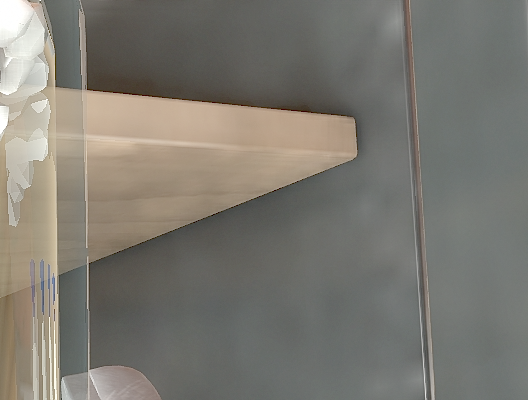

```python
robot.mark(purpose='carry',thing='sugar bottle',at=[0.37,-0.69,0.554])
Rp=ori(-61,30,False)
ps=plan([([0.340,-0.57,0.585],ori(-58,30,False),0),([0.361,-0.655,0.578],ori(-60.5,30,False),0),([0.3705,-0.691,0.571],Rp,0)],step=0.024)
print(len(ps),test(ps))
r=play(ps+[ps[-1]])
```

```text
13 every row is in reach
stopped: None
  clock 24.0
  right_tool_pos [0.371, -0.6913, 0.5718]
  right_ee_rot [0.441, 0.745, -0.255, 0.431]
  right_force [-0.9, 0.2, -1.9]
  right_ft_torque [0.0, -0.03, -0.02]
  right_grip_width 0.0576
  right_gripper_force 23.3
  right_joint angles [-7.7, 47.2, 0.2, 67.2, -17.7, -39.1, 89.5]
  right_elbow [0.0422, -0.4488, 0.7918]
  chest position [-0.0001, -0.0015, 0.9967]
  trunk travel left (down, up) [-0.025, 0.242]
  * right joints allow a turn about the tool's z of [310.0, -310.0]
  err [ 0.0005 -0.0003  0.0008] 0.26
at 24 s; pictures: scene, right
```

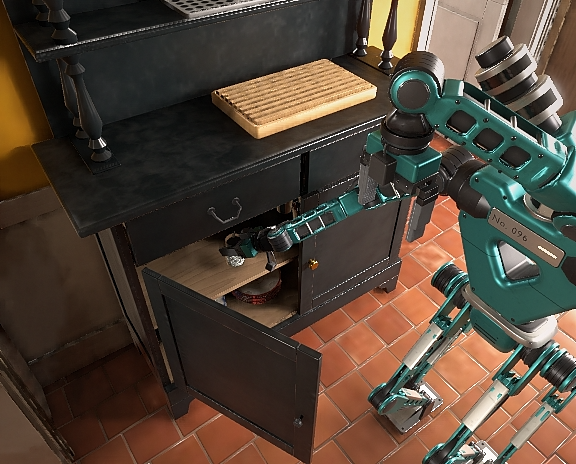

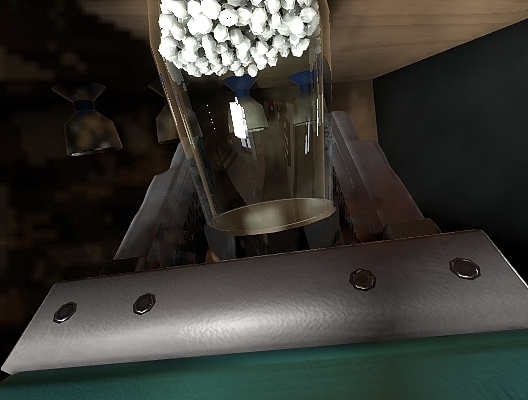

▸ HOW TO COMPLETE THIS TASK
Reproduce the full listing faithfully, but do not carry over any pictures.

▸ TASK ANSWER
```python
robot.mark(purpose='carry',thing='sugar bottle',at=[0.37,-0.69,0.554])
Rp=ori(-61,30,False)
ps=plan([([0.340,-0.57,0.585],ori(-58,30,False),0),([0.361,-0.655,0.578],ori(-60.5,30,False),0),([0.3705,-0.691,0.571],Rp,0)],step=0.024)
print(len(ps),test(ps))
r=play(ps+[ps[-1]])
```

```text
13 every row is in reach
stopped: None
  clock 24.0
  right_tool_pos [0.371, -0.6913, 0.5718]
  right_ee_rot [0.441, 0.745, -0.255, 0.431]
  right_force [-0.9, 0.2, -1.9]
  right_ft_torque [0.0, -0.03, -0.02]
  right_grip_width 0.0576
  right_gripper_force 23.3
  right_joint angles [-7.7, 47.2, 0.2, 67.2, -17.7, -39.1, 89.5]
  right_elbow [0.0422, -0.4488, 0.7918]
  chest position [-0.0001, -0.0015, 0.9967]
  trunk travel left (down, up) [-0.025, 0.242]
  * right joints allow a turn about the tool's z of [310.0, -310.0]
  err [ 0.0005 -0.0003  0.0008] 0.26
at 24 s; pictures: scene, right
```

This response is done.